Tegelijkertijd is het volgens hem ook belangrijk dat talenten uit het buitenland Nederland, en daarmee ook de Lifeport-regio, blijven vinden. “Bedrijfstakken zoals automotive en semicon zijn heel internationaal. Die zijn afhankelijk van studenten uit het buitenland. Maar er worden voor die groep steeds meer barrières opgeworpen. Daardoor ontstaat ook het beeld dat buitenlandse studenten hier niet welkom zijn, terwijl we als land altijd het imago hadden van een heel goede plek voor ambitieuze studenten. Dat heeft grote gevolgen. Voor ons, maar nog meer voor de arbeidsmarkt. Als Nederland zijn gastvrije imago kwijtraakt, kan dat ook het vestigingsklimaat voor internationale bedrijven beïnvloeden. Het ingezette beleid is voor mij echt onbegrijpelijk, want het lost ook geen problemen op.”

In samenhang

Om de regio te kunnen gebruiken als campus, is samenwerken op triple-helix-niveau cruciaal. “Dat gaat de laatste tijd heel goed”, constateert Verhofstad tevreden. “Het is verstandig dat de Lifeport-regio zich focust op de thema’s gezondheid, energie en hightech. We onderkennen het belang van voldoende arbeidskracht en daarom is de human capital agenda ondertekend. Het besef dat elke schakel in de triple helix belangrijk is, wordt steeds groter. Je kunt het niet alleen.”
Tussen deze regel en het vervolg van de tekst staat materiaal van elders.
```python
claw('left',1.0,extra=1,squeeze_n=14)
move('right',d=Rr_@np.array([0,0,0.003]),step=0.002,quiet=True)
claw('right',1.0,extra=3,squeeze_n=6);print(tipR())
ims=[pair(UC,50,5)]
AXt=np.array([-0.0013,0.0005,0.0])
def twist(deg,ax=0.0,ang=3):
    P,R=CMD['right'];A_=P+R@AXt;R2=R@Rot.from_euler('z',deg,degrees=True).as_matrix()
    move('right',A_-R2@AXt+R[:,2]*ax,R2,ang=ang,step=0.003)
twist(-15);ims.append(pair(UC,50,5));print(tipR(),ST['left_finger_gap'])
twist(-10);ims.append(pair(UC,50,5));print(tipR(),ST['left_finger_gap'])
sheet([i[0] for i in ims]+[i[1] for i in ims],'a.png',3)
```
Hij noemt Project Beethoven als voorbeeld. “Het doel is om zesduizend talenten op te leiden voor de semiconsector. Mensen van semiconbedrijven, kennisinstellingen en overheden zijn om tafel gaan zitten om te kijken naar wat er nodig is en wat ze allemaal kunnen bieden. Zonder één van die drie schakels van de triple helix was het geen goed plan geweest.”

Ook belangrijk: de verschillende kennisinstellingen weten elkaar steeds beter te vinden. “Welk vraagstuk je ook pakt: om de volgende stap te zetten heb je nieuwe kennis nodig, maar die moet je ook kunnen toepassen en uitvoeren. Daarom heb je altijd een combinatie van universiteiten, hogescholen en ROC’s nodig. Hoe beter we dingen in samenhang kunnen doen, hoe meer impact we kunnen maken.”